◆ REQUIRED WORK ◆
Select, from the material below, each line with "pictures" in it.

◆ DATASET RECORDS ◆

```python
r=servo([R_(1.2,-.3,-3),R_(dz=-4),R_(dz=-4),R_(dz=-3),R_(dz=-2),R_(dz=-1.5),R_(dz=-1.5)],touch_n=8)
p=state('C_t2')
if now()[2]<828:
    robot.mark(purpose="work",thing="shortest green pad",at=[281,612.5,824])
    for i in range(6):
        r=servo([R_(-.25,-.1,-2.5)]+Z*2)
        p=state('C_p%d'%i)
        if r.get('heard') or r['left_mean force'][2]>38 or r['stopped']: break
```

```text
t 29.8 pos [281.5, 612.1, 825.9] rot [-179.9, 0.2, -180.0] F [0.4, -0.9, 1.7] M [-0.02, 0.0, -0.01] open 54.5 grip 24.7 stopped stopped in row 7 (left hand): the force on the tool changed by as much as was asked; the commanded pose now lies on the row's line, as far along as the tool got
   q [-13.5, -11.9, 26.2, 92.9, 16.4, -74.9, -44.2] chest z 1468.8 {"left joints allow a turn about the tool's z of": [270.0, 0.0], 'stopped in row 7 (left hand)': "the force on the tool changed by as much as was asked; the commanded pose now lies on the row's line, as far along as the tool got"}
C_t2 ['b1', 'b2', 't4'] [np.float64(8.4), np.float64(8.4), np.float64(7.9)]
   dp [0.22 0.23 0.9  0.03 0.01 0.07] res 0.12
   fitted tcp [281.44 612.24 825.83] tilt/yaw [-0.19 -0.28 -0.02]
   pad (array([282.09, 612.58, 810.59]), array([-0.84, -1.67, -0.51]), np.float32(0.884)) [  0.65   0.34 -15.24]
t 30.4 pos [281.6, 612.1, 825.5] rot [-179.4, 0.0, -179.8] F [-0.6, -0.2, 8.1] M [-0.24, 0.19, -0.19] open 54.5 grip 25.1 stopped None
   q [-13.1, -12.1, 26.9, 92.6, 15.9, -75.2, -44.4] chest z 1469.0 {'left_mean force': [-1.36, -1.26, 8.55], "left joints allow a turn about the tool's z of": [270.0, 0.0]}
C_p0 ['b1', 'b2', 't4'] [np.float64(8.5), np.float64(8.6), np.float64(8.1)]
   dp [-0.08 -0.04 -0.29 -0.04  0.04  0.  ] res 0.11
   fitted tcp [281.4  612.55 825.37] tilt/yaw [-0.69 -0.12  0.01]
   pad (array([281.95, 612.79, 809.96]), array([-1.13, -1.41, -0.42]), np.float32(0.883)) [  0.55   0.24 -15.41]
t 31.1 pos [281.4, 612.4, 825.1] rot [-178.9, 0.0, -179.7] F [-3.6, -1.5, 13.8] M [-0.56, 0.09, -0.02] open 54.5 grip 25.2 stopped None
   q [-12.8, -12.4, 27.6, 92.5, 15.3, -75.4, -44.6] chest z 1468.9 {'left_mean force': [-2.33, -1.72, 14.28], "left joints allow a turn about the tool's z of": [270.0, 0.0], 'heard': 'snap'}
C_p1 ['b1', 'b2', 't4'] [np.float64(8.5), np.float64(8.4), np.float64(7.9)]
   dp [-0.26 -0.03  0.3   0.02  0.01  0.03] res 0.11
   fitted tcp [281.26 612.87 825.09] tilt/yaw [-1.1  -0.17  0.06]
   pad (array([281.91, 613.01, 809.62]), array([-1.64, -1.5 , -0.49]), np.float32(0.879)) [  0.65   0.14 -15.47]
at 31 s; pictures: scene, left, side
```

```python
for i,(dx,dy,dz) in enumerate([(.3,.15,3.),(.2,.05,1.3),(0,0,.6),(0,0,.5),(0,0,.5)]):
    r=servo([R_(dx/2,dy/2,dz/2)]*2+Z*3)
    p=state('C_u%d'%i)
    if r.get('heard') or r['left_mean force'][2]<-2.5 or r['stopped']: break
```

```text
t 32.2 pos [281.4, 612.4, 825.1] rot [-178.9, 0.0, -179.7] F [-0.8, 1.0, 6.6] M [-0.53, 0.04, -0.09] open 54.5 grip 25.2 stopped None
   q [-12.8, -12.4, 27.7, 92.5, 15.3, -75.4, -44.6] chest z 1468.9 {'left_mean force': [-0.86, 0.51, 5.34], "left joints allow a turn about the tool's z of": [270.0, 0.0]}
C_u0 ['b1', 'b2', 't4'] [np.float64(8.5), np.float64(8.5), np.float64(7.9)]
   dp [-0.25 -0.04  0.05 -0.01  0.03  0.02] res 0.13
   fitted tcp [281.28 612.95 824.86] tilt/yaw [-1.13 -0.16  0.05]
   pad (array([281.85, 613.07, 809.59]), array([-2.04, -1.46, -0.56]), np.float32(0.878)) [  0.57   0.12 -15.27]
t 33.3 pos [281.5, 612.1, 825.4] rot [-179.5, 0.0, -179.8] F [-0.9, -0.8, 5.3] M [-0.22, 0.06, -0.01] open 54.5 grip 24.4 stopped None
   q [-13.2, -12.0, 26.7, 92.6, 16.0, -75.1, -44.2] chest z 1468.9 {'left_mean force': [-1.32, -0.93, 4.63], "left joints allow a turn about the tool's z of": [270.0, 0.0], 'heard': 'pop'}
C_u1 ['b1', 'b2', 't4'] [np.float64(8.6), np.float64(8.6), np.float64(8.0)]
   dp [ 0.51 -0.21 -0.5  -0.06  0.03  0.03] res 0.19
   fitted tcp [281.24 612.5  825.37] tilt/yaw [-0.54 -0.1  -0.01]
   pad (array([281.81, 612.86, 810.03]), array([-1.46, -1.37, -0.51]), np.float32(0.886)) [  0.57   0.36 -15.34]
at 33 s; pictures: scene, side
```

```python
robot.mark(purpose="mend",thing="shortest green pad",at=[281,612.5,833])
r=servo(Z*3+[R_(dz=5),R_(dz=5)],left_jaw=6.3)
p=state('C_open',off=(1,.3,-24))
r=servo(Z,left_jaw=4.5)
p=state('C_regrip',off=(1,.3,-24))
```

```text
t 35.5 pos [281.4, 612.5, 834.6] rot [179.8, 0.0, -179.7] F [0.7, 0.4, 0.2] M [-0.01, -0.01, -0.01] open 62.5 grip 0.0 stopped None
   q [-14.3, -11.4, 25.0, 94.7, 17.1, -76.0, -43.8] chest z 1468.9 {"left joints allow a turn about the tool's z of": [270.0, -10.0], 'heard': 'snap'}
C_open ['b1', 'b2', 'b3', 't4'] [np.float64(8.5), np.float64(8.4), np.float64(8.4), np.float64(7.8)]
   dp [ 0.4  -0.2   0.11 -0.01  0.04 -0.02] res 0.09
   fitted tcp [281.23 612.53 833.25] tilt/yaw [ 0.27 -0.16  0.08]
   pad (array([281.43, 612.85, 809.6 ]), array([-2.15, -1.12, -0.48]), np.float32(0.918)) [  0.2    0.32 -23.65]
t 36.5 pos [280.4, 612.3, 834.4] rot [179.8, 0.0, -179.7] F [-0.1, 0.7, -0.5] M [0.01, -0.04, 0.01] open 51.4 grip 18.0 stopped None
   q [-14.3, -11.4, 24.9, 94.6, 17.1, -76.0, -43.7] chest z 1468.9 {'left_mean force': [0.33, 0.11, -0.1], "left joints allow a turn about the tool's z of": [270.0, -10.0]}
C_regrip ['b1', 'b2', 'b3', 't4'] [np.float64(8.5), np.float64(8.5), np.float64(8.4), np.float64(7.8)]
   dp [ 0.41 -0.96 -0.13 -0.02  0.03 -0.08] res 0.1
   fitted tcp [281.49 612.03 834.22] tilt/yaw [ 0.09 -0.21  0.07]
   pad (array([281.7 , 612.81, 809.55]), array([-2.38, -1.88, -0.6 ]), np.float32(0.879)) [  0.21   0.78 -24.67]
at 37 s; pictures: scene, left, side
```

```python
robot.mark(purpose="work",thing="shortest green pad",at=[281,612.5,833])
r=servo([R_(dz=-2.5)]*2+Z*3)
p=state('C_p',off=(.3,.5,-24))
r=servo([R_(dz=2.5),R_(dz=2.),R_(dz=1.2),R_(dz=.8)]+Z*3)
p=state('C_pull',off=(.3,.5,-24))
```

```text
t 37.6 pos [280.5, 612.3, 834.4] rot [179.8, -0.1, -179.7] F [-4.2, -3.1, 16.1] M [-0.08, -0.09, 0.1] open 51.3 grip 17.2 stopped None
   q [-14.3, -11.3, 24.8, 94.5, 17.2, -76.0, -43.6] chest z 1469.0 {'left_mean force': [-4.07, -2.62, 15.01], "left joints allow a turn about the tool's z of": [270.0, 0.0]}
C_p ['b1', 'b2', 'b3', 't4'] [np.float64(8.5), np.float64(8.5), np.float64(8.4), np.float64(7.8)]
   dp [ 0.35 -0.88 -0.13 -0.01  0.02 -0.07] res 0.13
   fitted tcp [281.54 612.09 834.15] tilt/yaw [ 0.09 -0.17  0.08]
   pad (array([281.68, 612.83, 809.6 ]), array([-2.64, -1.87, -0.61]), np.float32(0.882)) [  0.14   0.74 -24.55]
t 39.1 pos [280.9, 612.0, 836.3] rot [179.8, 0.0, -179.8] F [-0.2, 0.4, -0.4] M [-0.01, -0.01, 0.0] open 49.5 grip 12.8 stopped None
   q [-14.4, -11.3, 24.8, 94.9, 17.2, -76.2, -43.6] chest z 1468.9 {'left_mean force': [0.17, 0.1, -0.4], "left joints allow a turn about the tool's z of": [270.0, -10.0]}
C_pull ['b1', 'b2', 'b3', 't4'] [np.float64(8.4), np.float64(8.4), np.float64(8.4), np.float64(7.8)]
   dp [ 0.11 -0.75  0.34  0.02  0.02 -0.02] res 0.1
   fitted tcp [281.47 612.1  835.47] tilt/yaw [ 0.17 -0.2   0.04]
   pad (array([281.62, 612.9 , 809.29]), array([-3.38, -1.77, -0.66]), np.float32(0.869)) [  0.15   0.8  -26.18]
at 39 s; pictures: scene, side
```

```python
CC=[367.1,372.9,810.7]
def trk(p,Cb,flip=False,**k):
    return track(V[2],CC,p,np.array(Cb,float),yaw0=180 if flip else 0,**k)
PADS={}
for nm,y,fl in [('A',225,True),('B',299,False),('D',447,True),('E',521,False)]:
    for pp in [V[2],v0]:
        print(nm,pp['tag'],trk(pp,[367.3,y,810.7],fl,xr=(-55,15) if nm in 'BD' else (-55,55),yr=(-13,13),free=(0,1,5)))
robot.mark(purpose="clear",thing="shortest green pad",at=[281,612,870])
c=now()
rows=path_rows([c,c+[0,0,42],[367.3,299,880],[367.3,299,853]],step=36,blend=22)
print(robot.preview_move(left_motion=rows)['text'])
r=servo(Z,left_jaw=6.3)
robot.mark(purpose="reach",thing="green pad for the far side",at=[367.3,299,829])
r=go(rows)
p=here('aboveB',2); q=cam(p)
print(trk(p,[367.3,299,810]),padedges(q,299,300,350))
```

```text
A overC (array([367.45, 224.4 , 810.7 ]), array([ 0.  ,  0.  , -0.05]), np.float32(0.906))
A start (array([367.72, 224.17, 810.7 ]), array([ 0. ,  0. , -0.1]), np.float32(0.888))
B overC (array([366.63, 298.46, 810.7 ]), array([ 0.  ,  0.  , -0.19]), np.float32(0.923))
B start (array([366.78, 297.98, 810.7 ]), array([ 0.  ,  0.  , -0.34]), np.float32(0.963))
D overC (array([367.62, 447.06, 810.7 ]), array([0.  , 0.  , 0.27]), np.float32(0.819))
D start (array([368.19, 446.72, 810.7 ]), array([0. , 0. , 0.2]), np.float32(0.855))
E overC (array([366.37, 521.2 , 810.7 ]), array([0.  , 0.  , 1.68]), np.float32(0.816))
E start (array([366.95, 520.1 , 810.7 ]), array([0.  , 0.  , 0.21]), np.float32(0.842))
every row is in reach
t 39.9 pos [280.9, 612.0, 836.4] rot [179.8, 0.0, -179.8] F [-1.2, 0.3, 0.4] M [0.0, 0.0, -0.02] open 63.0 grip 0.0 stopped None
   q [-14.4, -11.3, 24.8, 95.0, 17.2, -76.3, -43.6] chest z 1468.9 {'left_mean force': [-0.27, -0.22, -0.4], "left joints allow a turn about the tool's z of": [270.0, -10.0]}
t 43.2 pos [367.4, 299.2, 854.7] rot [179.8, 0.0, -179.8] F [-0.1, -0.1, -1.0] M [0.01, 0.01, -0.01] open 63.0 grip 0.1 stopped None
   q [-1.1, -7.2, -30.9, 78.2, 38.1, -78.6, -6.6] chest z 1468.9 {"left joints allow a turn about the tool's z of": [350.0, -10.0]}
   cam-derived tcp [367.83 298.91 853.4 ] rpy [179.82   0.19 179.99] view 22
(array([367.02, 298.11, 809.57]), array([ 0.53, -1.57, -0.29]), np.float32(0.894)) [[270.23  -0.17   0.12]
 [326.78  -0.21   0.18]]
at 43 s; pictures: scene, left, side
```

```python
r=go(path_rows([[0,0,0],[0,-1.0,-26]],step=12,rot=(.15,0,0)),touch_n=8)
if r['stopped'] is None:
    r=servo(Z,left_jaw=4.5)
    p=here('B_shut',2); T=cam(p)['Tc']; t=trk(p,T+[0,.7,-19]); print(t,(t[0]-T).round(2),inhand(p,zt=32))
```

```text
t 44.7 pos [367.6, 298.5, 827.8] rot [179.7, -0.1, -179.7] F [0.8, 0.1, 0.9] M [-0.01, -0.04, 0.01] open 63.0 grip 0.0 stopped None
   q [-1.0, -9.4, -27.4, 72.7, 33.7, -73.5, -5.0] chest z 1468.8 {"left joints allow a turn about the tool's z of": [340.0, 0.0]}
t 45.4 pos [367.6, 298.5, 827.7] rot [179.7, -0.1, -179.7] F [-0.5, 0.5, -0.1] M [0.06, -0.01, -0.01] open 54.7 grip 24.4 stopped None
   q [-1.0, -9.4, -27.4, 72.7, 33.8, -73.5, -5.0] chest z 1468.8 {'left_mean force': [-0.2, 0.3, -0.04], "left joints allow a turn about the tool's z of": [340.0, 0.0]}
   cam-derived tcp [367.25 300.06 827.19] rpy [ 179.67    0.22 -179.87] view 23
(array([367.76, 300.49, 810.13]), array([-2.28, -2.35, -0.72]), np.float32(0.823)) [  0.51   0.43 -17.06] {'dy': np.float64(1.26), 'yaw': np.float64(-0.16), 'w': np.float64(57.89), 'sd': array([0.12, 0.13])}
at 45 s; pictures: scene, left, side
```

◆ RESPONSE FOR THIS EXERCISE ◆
at 31 s; pictures: scene, left, side
at 33 s; pictures: scene, side
at 37 s; pictures: scene, left, side
at 39 s; pictures: scene, side
at 43 s; pictures: scene, left, side
at 45 s; pictures: scene, left, side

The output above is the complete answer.